Keys Energy Center, LLC
- Wetland Delineation
- Tier II Biological Monitoring
- Cumulative Effects Analysis
- Agency Coordination
Coastal Resources, Inc. (CRI) provided technical field support and Maryland natural resource permitting process expertise for development of a gas-fired power plant and pipeline project. CRI was asked to join the project team as local experts to facilitate the permitting process already underway and address outstanding permitting issues on the project. CRI helped to develop a proactive plan to address agency comments to allow for issuance of the public notice within a tight timeframe. Most of the tasks completed by CRI focused on providing the documentation requested by the agencies to deem the permit application complete; to hold a public hearing and eventually issue authorization of the project. Extensive coordination with the client, engineering team, contractor, and agencies was required to move the project forward.
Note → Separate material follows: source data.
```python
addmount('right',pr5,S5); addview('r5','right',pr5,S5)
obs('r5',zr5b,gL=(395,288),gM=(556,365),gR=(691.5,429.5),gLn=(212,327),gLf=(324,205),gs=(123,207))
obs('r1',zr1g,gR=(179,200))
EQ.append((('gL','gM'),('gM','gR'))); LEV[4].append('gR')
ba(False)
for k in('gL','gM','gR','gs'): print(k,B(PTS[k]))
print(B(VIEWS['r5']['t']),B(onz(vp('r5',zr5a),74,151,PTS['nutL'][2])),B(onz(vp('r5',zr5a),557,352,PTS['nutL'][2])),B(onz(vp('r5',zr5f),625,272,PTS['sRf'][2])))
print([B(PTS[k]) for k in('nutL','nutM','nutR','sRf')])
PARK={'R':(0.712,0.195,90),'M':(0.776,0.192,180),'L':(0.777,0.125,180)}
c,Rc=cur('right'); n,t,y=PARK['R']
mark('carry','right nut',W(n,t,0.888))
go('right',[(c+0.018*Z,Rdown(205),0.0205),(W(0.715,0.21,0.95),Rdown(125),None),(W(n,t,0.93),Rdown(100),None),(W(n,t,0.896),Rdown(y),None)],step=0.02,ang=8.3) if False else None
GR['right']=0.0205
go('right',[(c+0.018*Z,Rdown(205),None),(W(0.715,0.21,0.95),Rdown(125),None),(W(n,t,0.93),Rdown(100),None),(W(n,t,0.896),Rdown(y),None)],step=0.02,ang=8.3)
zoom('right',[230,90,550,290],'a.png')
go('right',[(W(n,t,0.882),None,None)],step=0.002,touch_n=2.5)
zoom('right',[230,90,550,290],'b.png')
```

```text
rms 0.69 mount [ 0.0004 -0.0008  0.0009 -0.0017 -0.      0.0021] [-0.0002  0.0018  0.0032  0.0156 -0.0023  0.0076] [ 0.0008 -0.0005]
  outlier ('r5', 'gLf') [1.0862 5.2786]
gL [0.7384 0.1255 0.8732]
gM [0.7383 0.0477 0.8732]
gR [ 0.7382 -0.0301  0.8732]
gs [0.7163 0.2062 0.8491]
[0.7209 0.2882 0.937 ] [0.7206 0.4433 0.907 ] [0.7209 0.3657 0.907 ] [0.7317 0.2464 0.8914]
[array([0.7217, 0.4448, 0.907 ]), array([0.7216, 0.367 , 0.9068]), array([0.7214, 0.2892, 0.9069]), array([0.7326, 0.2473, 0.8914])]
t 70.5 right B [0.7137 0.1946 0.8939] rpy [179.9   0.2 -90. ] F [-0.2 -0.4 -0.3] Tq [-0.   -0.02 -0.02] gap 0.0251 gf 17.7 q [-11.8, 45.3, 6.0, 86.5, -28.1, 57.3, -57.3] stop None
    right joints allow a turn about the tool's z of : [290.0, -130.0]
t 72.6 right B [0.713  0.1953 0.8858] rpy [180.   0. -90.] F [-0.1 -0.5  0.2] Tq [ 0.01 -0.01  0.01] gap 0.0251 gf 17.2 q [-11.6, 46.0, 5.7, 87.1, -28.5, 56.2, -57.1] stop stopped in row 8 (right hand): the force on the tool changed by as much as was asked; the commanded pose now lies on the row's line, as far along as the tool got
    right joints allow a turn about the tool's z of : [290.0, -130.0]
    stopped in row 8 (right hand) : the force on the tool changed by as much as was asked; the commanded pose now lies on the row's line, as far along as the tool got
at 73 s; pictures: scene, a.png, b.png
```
To address agency comments, CRI prepared an alternatives site analysis justifying the selection of the power plant site. CRI conducted a re-delineation of the power plant site following changes in wetland limits due to beaver activities and led the agency field review of the wetland boundaries. CRI coordinated with the agencies on required mitigation and suitable on-site mitigation sites and oversaw a wetland mitigation site search in the Mattawoman watershed. Once a suitable on-site mitigation site was located, CRI reviewed conceptual mitigation plans developed by prime contractor, and provided guidance and input on the final off-site and on-site mitigation plan documenting the 12 essential components of the project based on the Federal Mitigation Rule. CRI QA/QC’d the wetland and waterway impact plates for the plant site and pipeline corridor and coordinated with the regulatory agencies to clarify and address all permit comments.
CRI also provided expertise on Tier II waters permitting issues and developed a Tier II monitoring plan for watersheds crossed by the gas pipeline to meet MDE Tier II permitting and Section 401 water quality certification requirements. The monitoring plan was approved by MDE and included pre- and post-construction Tier II monitoring of benthic macroinvertebrates, fish, and habitat, as well as pre- and during-construction continuous monitoring of turbidity to document any potential Tier II water quality effects of the project. Additionally, CRI conducted a Tier II reforestation site search and identified a suitable mitigation site and coordinated with MDNR on Forest Conservation Act requirements.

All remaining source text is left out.